À mesure que les gens vieillissent, leur risque de déclin cognitif augmente. En 2025, environ 7 millions d’Américains âgés de 65 ans et plus souffriront de la maladie d’Alzheimer, et ce nombre devrait augmenter.

Les chercheurs de la Mayo Clinic ont noté que la maladie d’Alzheimer débute bien avant l’apparition des symptômes, mais ont souligné le lien entre biomarqueurs et le risque futur n’était pas clair.

À l’aide de 20 années de données, ils ont développé un outil qui prédit le risque de déficience cognitive sur 10 ans et à vie en fonction des analyses cérébrales, de l’âge et de la génétique.

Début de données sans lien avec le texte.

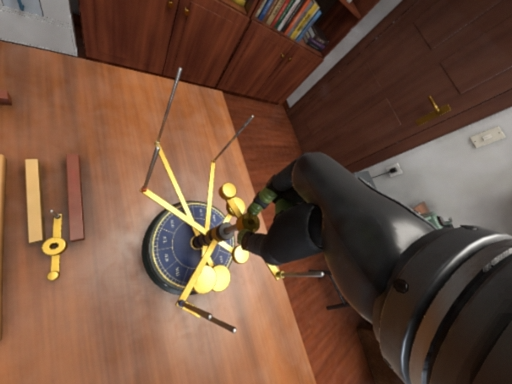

L’étude est publiée dans La neurologie du Lancet.

Une étude qui s’étend sur des décennies

La maladie d’Alzheimer est progressive, affecte les capacités cognitives et constitue la cause la plus fréquente de démence. Au début de la maladie, « changements toxiques» se produisent dans le cerveau, notamment des plaques amyloïdes qui endommagent les neurones.

Il n’y a pas de cause unique à la maladie d’Alzheimer, mais on pense qu’elle est due à une combinaison de facteurs génétiques, environnementaux et liés au mode de vie.

Certains signes précoces de la maladie d’Alzheimer comprennent :

  • oubli
  • objets égarés
  • changements d’humeur et de personnalité

Bien qu’il n’existe aucun remède, des traitements comme Leqembi (lécanemab) peuvent ralentir la progression et améliorer la qualité de vie.

Il existe des tests permettant d’identifier les biomarqueurs associés à la maladie d’Alzheimer, et les chercheurs de la présente étude ont cherché à aller plus loin en prédisant la durée de vie d’une personne et le risque sur 10 ans de développer un MCI ou une démence.

Les chercheurs ont suivi plus de 5 100 adultes âgés de 50 ans et plus de 2004 à 2024, en suivant les changements cognitifs à l’aide d’un modèle en quatre étapes : déficience cognitive, MCI, démence et décès.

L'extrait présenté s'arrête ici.